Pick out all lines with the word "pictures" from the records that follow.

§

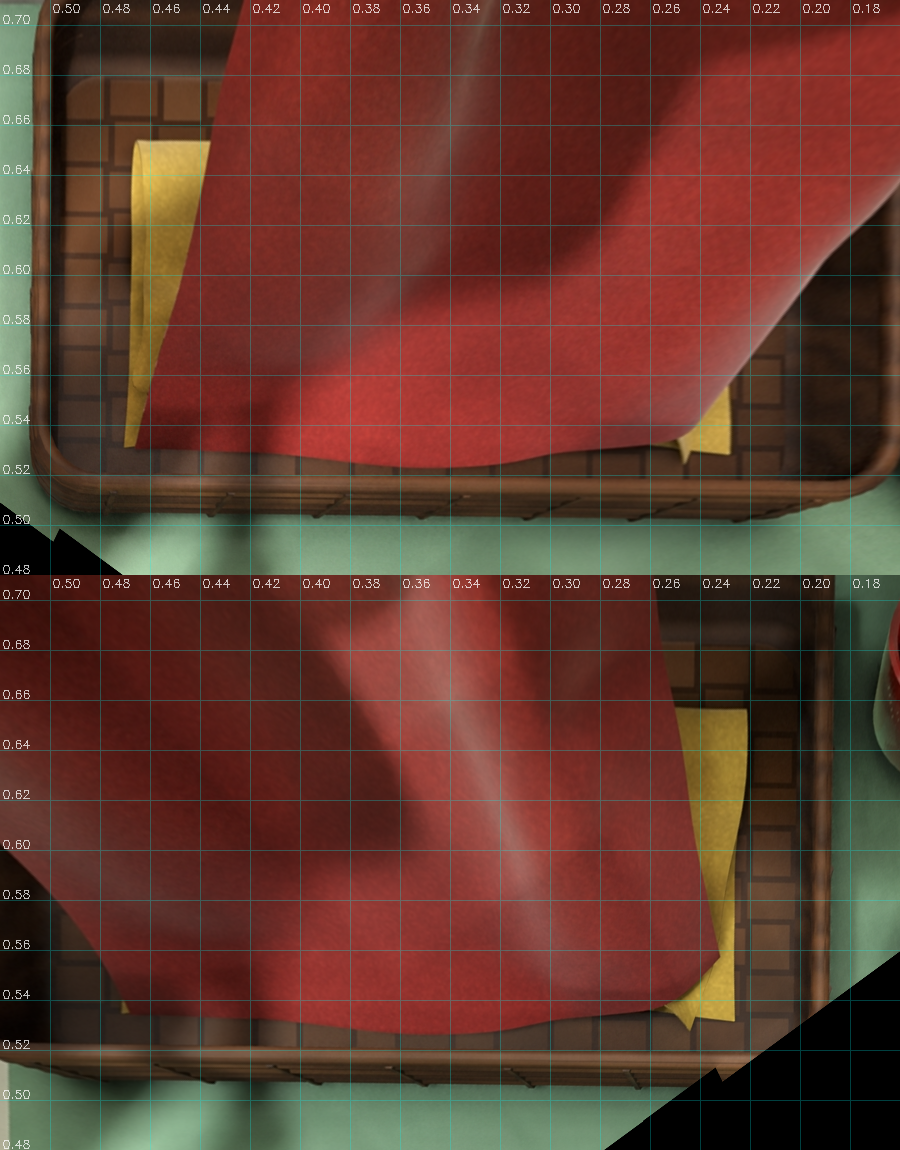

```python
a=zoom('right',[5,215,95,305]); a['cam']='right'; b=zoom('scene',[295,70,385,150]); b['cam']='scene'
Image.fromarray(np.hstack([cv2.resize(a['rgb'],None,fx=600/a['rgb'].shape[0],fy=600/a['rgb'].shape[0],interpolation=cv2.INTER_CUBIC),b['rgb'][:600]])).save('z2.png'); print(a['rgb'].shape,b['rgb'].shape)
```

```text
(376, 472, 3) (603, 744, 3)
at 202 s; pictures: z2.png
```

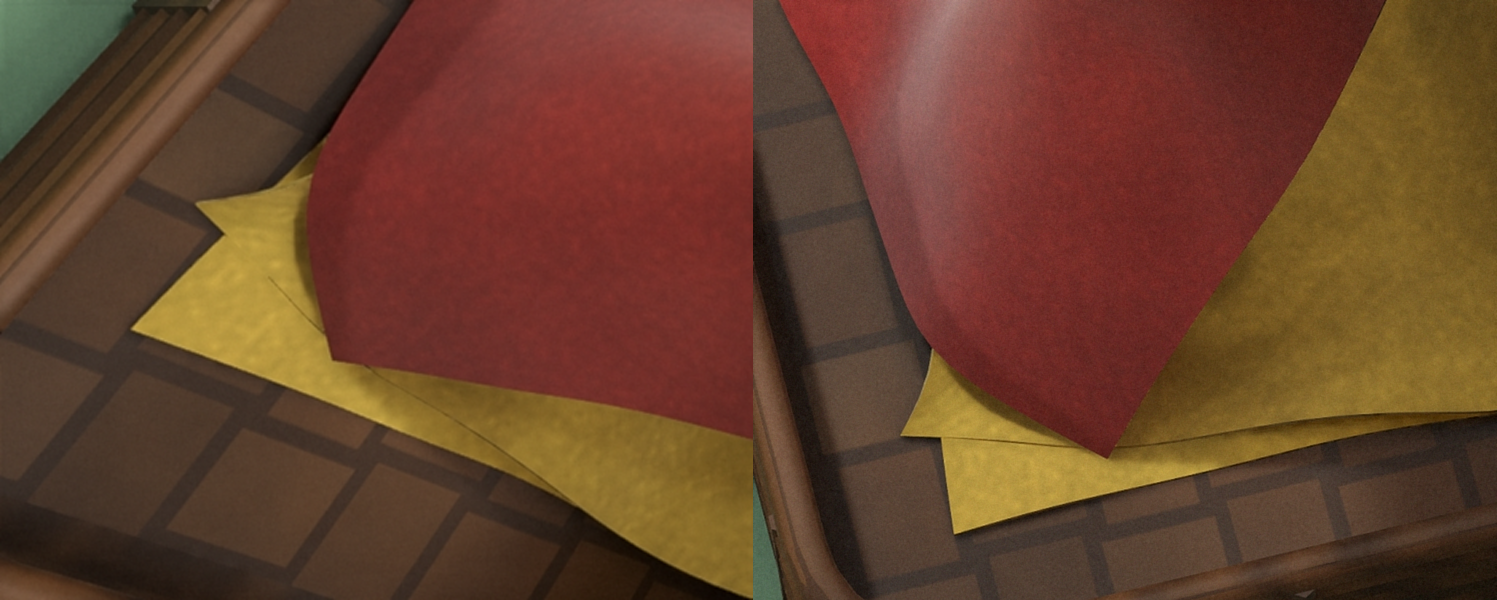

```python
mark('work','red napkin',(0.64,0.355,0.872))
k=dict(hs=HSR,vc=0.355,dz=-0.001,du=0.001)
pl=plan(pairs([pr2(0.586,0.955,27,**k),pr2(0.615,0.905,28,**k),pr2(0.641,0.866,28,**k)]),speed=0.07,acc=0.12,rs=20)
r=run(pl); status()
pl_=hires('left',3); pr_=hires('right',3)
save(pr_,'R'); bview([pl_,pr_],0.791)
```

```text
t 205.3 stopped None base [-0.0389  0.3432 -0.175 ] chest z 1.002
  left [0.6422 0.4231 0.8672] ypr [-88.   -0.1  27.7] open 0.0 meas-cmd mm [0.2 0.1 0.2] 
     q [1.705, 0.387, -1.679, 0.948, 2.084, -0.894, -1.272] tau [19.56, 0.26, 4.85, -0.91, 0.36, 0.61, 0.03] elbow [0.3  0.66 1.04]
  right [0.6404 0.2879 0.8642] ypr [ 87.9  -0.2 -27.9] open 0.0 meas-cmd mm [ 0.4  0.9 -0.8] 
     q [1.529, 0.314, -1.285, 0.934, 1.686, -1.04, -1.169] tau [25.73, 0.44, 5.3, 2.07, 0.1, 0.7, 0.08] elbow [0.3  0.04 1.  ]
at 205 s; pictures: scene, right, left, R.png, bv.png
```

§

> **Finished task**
at 202 s; pictures: z2.png
at 205 s; pictures: scene, right, left, R.png, bv.png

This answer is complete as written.